Wednesday 2 April 2014

A Caption For 1000 Possible Words

With posts starting in Summer 2010, the 'humansofnewyork' tumblr blog has seen over 6000 snaps of the average New Yorker. 

The photoblog run by Brandon Stanton is one of my favourite new discoveries.  Whether they be old, young, with their partner, family or friends, etc., all the photos give a tiny snapshot into the life of a stranger. 

Most of the pictures have a quote. Sometimes the quotes are part of a conversation, sometimes just a snippet of what the person has said, or simply a caption of what's happening.

This blog captures emotion in a way you would miss with a simple picture. It is often true to say: "a picture paints 1000 words". But would you ever look at a very generic looking middle aged man and be given an impression of what's really on his mind?

I personally would assume a very generic life. Office worker, small family, average income; But this blog reminded me how everyone has a story you couldn't even imagine. 

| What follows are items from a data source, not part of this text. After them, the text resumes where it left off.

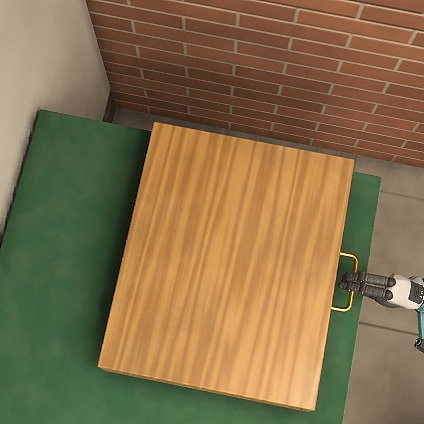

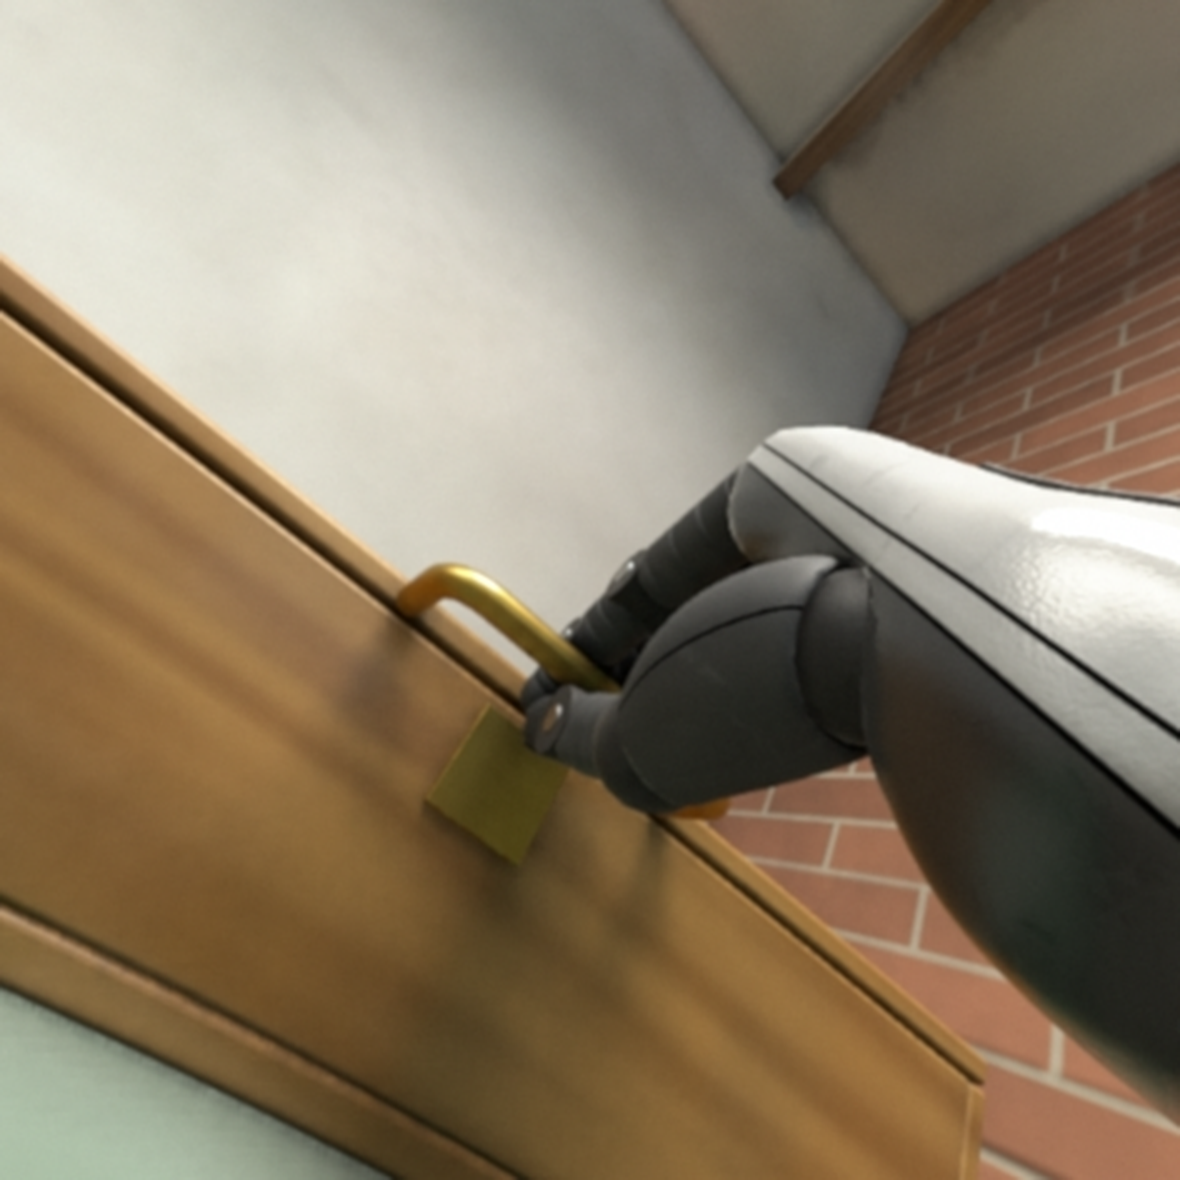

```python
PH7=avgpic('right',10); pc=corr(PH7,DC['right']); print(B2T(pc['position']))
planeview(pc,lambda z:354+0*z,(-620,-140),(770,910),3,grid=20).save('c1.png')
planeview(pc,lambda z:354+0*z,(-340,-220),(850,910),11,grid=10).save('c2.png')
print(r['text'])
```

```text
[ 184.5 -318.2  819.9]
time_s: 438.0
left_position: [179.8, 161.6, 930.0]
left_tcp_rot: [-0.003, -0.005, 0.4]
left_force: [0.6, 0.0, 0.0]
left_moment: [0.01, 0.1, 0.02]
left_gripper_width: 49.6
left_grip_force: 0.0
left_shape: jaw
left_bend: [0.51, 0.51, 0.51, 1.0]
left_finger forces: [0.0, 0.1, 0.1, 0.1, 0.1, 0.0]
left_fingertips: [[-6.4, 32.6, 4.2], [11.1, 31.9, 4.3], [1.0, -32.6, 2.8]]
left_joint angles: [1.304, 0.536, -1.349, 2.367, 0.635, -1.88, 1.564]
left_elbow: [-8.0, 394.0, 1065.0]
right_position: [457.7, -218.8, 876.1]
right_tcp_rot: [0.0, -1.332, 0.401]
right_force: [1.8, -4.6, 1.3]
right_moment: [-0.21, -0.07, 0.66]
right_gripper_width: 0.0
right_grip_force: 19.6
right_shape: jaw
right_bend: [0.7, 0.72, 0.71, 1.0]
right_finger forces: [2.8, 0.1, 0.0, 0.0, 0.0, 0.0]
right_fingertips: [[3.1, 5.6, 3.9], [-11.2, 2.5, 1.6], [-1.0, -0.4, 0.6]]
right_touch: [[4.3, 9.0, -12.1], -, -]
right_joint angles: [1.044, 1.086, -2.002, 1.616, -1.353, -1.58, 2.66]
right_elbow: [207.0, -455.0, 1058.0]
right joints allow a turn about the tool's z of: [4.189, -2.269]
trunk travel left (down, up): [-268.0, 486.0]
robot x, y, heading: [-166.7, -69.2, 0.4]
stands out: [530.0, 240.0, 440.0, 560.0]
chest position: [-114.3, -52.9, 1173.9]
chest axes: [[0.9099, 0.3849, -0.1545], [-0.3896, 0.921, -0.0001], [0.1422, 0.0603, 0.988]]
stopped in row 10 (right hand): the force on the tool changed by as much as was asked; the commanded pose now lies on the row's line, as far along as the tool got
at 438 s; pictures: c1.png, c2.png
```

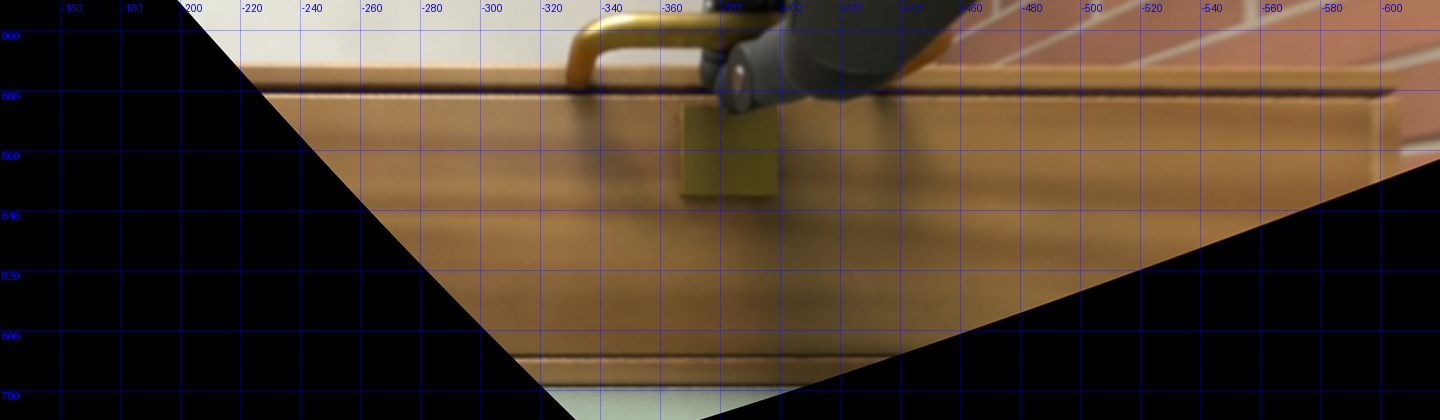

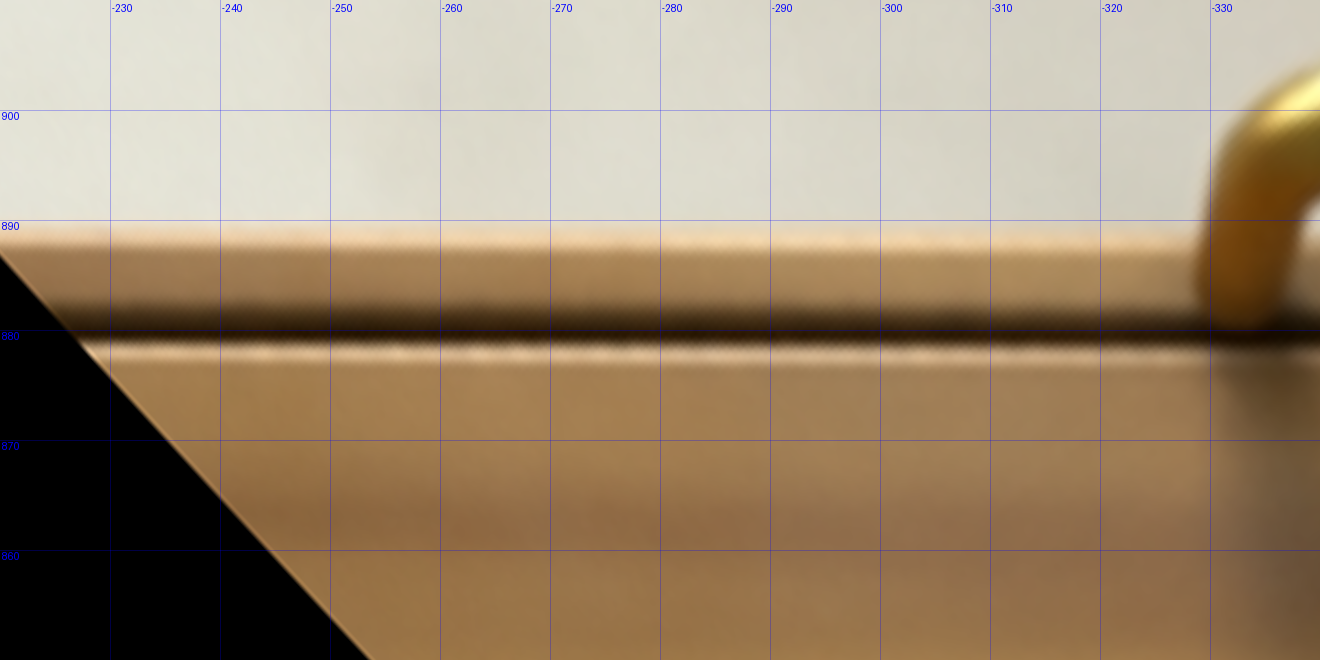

I've selected a few recent photographs that caught my eye. Some surprised me due to the quotes, some made me laugh or evoked sadness and empathy for these strangers I'll never even meet.   

First we have that middle aged man.

"What’s your greatest struggle right now?"

"Dining with my daughter."

"Dining with your daughter?"
"She has an eating disorder. So she avoids every situation that involves eating with the family."



"My three year old daughter has figured out how to unlock my phone. Now she’s always calling people and saying ‘hello’ over and over."



"I have stage 3 melanoma, which puts me at a 48% chance of survival over the next 5 years. However, I have the ability to speed read very technical material, so I went to the library at Duke and read over 800 papers on melanoma, which doctors just don’t have the time to read. I found one very promising study that suggests chloro quinine, combined with the deprivation of a certain amino acid, has shrunk tumors in mice to almost nothing."



"I want to be a singer, a president, and a tennis player."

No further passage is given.